If the emotional pain of many men is to be understood for what it is,
depression's definition should be expanded to include these
"externalizing" symptoms — the opposite of "internalizing" symptoms that
have long defined depression, some mental health professionals argue.
"These findings could lead to important changes in the way depression
is conceptualized and measured," the study authors concluded.

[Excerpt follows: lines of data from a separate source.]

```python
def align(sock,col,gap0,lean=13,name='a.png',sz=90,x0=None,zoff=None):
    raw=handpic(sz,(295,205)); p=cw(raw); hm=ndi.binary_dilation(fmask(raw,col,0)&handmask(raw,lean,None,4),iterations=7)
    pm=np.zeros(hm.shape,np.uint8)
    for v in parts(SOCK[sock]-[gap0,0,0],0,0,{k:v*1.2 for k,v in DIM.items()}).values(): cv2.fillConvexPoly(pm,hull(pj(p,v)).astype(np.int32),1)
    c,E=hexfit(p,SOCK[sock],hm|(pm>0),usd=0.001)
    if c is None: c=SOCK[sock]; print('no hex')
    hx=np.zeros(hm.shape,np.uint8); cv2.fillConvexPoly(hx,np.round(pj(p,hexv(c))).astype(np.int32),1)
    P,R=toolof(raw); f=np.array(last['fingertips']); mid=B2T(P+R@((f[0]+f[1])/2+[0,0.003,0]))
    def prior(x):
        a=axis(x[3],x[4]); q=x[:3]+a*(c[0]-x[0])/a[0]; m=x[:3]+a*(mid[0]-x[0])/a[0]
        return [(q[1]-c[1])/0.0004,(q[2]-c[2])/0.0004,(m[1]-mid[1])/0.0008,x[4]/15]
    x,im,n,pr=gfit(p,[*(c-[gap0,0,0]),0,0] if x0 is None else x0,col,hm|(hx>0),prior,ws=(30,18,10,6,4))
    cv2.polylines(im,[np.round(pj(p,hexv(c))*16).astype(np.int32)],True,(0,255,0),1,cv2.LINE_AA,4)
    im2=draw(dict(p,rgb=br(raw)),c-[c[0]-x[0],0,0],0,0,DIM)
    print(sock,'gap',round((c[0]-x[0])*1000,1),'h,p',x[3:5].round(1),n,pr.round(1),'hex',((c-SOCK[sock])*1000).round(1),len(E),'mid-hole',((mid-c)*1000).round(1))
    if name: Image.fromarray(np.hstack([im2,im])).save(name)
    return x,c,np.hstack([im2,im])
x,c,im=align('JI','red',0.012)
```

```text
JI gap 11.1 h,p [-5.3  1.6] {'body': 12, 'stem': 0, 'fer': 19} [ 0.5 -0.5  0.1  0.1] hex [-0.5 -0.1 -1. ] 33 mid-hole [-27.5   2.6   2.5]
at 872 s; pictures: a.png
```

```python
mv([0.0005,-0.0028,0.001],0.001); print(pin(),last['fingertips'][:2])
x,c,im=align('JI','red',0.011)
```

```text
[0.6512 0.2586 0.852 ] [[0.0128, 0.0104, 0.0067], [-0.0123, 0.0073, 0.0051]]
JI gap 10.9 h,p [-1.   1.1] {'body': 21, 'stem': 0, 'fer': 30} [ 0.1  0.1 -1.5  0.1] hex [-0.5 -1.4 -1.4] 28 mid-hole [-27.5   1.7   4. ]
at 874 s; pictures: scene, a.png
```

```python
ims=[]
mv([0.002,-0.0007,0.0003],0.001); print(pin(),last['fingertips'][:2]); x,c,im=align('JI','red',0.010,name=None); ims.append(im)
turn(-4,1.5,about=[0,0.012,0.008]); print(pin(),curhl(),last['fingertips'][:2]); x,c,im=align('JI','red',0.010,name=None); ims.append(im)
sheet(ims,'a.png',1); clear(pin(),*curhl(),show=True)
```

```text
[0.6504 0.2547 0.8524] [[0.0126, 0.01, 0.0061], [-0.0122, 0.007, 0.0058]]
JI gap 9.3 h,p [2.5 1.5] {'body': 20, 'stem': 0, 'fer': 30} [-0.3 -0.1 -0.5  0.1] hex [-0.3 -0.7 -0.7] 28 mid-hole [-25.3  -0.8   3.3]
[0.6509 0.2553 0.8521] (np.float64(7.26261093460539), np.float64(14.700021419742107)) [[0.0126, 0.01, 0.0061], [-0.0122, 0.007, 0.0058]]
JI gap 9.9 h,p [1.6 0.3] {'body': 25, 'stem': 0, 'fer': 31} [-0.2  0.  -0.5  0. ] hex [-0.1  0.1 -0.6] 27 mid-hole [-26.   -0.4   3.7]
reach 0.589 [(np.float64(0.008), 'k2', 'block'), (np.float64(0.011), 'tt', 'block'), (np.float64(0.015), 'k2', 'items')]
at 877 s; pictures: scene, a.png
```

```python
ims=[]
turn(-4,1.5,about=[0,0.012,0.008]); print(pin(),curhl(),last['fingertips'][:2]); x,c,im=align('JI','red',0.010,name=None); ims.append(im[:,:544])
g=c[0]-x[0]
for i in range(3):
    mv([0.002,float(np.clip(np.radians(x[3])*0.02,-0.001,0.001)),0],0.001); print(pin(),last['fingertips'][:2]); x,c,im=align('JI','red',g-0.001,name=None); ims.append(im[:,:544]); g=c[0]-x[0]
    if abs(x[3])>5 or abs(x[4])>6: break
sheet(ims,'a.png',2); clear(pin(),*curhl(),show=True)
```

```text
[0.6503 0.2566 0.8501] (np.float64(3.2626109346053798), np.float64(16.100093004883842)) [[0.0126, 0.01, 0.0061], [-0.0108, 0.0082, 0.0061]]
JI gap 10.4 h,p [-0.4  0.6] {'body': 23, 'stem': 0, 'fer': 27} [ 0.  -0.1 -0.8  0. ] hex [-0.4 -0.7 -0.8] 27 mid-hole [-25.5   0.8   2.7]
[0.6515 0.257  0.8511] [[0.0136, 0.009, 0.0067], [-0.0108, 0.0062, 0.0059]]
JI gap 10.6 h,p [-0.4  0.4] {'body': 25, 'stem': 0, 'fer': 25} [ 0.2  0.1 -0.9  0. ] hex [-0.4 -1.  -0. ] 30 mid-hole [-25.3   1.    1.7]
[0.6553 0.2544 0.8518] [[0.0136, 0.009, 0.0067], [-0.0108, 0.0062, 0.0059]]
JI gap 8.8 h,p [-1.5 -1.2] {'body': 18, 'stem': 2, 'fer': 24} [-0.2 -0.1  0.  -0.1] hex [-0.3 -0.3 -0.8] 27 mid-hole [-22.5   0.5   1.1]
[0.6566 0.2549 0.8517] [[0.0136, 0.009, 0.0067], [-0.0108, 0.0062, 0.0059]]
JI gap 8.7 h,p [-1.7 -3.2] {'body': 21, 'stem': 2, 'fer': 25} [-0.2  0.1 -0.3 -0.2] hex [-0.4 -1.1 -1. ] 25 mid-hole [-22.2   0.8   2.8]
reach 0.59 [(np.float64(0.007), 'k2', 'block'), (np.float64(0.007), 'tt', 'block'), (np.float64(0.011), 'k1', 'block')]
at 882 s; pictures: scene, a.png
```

If psychiatrists update their official diagnostic criteria to reflect
these gender differences, that would be only a first step, Leuchter
said.
Doctors, including primary care physicians who now diagnose most
depression, would have to be educated to look for an expanded set of
symptoms, he said. Researchers would not only need to understand how
seemingly separate diseases such as substance abuse and depression
relate to each other, they would also need to assess whether the
treatments currently available — antidepressants and talk therapy —
would help men with these symptoms, he said.
For men as well as women, the checklists now in wide use to diagnose
depression may fail to capture the experience and language of the
emotional distress they feel, said study leader Lisa Martin, a health
policy studies professor at the University of Michigan.